Cloud Computing & Hosted PBX News – Dallas, TX
Cloud Computing & Hosted PBX News – Dallas, TX

Cloud Computing Not Just About IT

service-deliveryThe word ‘cloud’ has been literally hanging over executives’ heads for the past two years — in the form of massive banners hanging from the ceilings of almost every hub airport they travel through. To date, the focus of cloud has been on the delivery of IT-related capabilities from IT-related providers, largely for things that the IT department is responsible for managing.

Cloud computing is expected to grow to 20% or more of the total IT budget by 2013. Gartner research shows that there is already significant non-IT involvement in decision making about cloud services, with finance, marketing, HR and other business units acting as key stakeholders 25 to 30% of the time and actually funding cloud services between 10 and 30% of the time. Although largely a technological development, many of the pertinent questions today about the usefulness of cloud computing as a business platform are non-technical. We believe over time businesses will better understand the principle that cloud computing is a means to deliver IT-enabled capabilities, not just simple IT capabilities.
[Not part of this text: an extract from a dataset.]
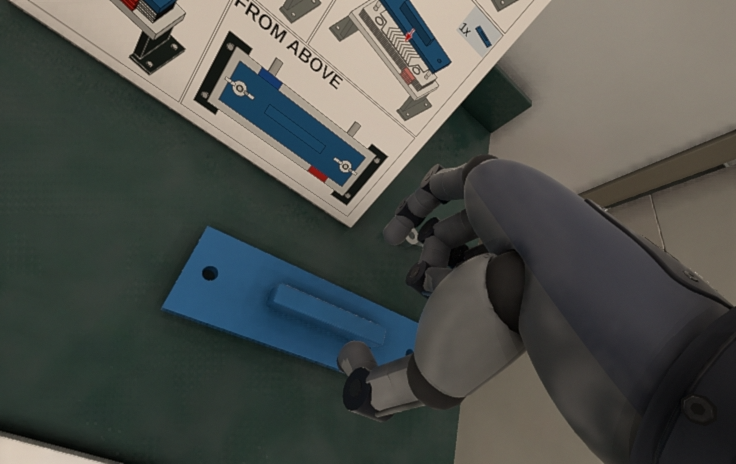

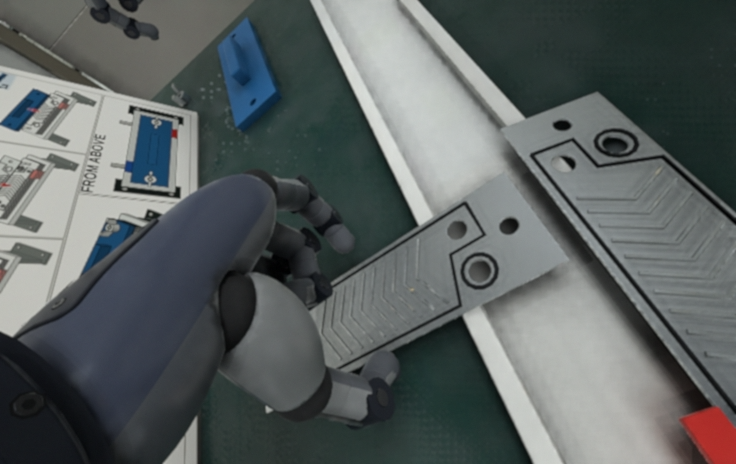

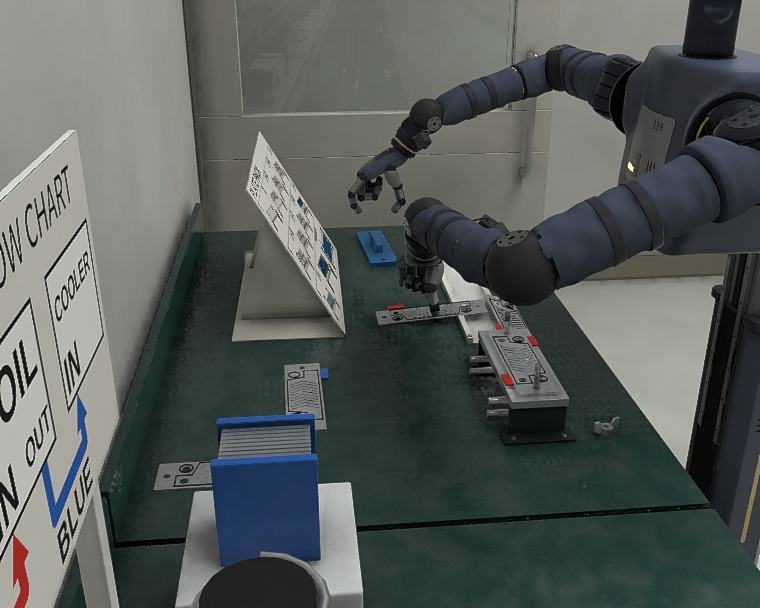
As this thinking evolves, the focus of cloud computing will shift toward exploiting it as a service delivery mechanism for the provision of non-IT capabilities, such as such as payroll, printing, logistics and e-commerce. In this context, cloud computing enables these services to be delivered from organisations that are not traditionally seen as IT companies, nor have any intention of ever being seen in this way.

By 2015, Gartner predicts that 20% of non-IT sector global 500 companies will be cloud service providers. We are already seeing examples of this emerging.

Large retail, financial service, government and media organisations have begun to recognise that supply chain competencies do not need to be commercialised solely through their stores, either physical or online. As discrete capabilities, they have their own revenue potential. We’ve also seen distribution businesses undertaking the same strategy. This trend is not being wholly enabled, or strictly defined, by cloud computing.

There are several related trends that are actually fuelling the business mandate behind this, such as the accelerated digitisation or ‘hyperdigitisation’ of many industries that are largely information based, such as financial services, education, communications and media, government and industry-specific intermediaries, such as the travel and insurance sectors.

These industries deliver non-physical digital services, increasingly mostly online. Additionally, many businesses have been exploring the move toward process externalisation driven by activities such as open innovation.

The move by non-IT organisations to provide non-IT capabilities via the cloud will mean even more technology decisions will be made outside the IT organisation. Ultimately these services are bound to service-level agreements that will be understood best by the owner of the specific process. Yet, while the barriers that historically prohibit these groups from directly provisioning these services drop, the need to manage data and integration requirements remain.

Far from being a problem, this represents another opportunity for IT departments to redefine their value proposition as service enablers — either through consumption or provision of cloud-based services.

As non-IT players externalise business competencies via the cloud, they will compete directly with IT organisations that have traditionally served in this capacity.